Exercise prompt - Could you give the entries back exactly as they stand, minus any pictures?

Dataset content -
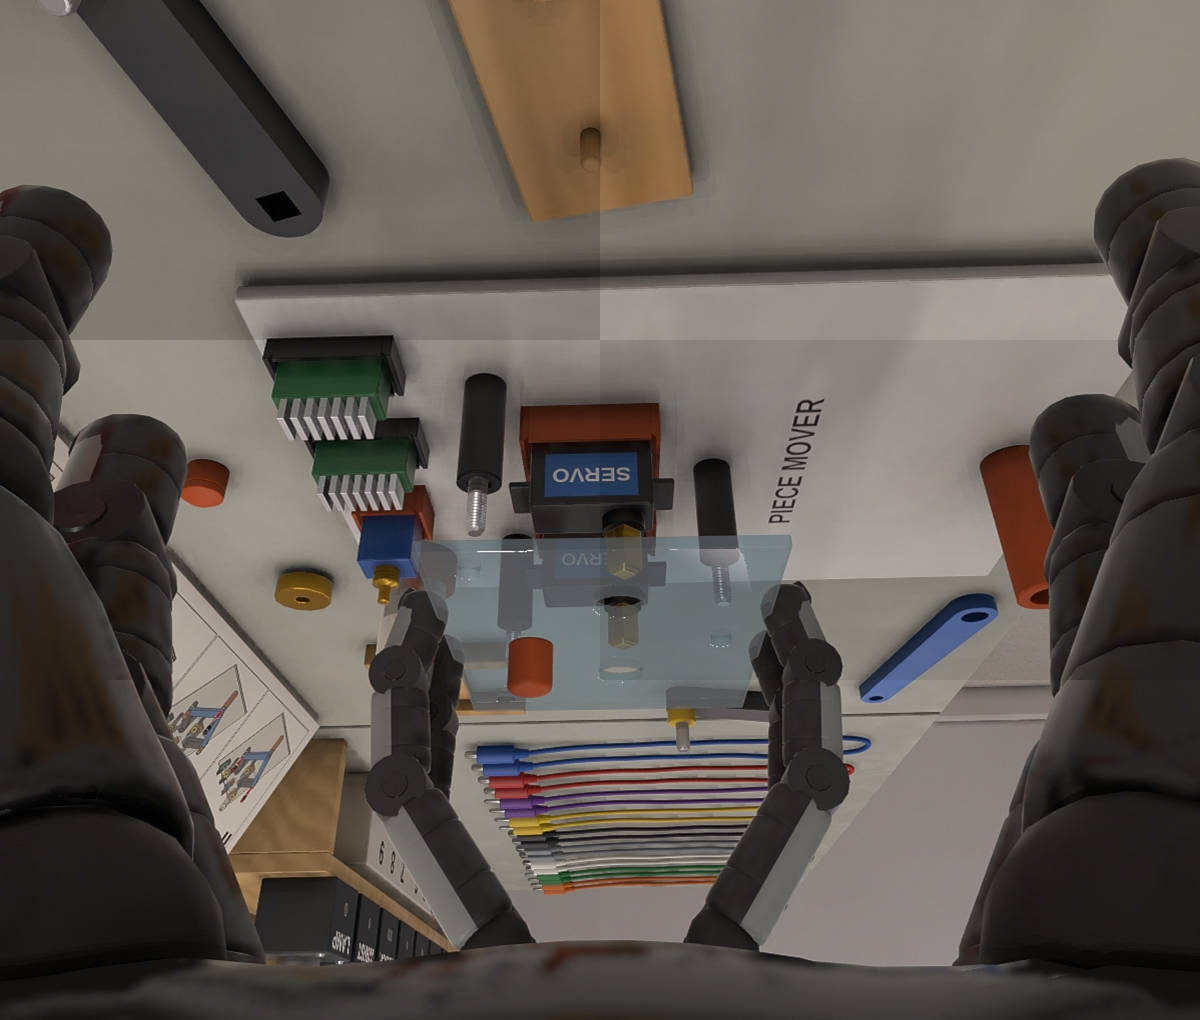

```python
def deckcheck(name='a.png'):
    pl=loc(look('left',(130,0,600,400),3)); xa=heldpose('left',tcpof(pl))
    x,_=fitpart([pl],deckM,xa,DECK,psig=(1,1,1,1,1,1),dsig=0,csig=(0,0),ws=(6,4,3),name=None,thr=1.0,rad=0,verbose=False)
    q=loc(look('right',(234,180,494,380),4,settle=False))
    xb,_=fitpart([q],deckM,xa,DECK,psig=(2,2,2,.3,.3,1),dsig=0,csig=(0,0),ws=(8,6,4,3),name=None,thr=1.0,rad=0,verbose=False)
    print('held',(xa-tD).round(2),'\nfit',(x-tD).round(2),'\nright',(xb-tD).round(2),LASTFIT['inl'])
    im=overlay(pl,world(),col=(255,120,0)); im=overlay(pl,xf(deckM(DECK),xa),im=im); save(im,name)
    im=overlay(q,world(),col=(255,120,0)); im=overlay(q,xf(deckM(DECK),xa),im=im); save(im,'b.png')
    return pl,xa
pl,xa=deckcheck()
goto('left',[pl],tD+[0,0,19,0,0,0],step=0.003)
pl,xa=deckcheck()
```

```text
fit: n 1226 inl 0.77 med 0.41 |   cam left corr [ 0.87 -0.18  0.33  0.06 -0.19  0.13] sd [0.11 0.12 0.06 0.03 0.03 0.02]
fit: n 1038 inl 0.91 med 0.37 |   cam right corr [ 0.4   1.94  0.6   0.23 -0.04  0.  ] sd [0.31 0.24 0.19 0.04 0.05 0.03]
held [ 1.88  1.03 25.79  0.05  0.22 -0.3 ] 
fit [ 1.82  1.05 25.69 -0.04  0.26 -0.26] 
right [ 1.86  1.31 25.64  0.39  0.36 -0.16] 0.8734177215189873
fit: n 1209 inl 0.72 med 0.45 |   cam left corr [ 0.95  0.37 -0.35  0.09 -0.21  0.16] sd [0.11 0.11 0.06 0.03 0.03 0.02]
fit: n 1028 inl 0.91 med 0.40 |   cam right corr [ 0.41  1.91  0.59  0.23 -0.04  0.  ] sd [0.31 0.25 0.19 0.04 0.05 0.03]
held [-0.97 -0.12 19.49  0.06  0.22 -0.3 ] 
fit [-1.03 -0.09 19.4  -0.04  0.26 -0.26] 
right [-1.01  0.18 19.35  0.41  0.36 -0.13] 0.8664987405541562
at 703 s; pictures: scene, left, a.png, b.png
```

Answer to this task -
```python
def deckcheck(name='a.png'):
    pl=loc(look('left',(130,0,600,400),3)); xa=heldpose('left',tcpof(pl))
    x,_=fitpart([pl],deckM,xa,DECK,psig=(1,1,1,1,1,1),dsig=0,csig=(0,0),ws=(6,4,3),name=None,thr=1.0,rad=0,verbose=False)
    q=loc(look('right',(234,180,494,380),4,settle=False))
    xb,_=fitpart([q],deckM,xa,DECK,psig=(2,2,2,.3,.3,1),dsig=0,csig=(0,0),ws=(8,6,4,3),name=None,thr=1.0,rad=0,verbose=False)
    print('held',(xa-tD).round(2),'\nfit',(x-tD).round(2),'\nright',(xb-tD).round(2),LASTFIT['inl'])
    im=overlay(pl,world(),col=(255,120,0)); im=overlay(pl,xf(deckM(DECK),xa),im=im); save(im,name)
    im=overlay(q,world(),col=(255,120,0)); im=overlay(q,xf(deckM(DECK),xa),im=im); save(im,'b.png')
    return pl,xa
pl,xa=deckcheck()
goto('left',[pl],tD+[0,0,19,0,0,0],step=0.003)
pl,xa=deckcheck()
```

```text
fit: n 1226 inl 0.77 med 0.41 |   cam left corr [ 0.87 -0.18  0.33  0.06 -0.19  0.13] sd [0.11 0.12 0.06 0.03 0.03 0.02]
fit: n 1038 inl 0.91 med 0.37 |   cam right corr [ 0.4   1.94  0.6   0.23 -0.04  0.  ] sd [0.31 0.24 0.19 0.04 0.05 0.03]
held [ 1.88  1.03 25.79  0.05  0.22 -0.3 ] 
fit [ 1.82  1.05 25.69 -0.04  0.26 -0.26] 
right [ 1.86  1.31 25.64  0.39  0.36 -0.16] 0.8734177215189873
fit: n 1209 inl 0.72 med 0.45 |   cam left corr [ 0.95  0.37 -0.35  0.09 -0.21  0.16] sd [0.11 0.11 0.06 0.03 0.03 0.02]
fit: n 1028 inl 0.91 med 0.40 |   cam right corr [ 0.41  1.91  0.59  0.23 -0.04  0.  ] sd [0.31 0.25 0.19 0.04 0.05 0.03]
held [-0.97 -0.12 19.49  0.06  0.22 -0.3 ] 
fit [-1.03 -0.09 19.4  -0.04  0.26 -0.26] 
right [-1.01  0.18 19.35  0.41  0.36 -0.13] 0.8664987405541562
at 703 s; pictures: scene, left, a.png, b.png
```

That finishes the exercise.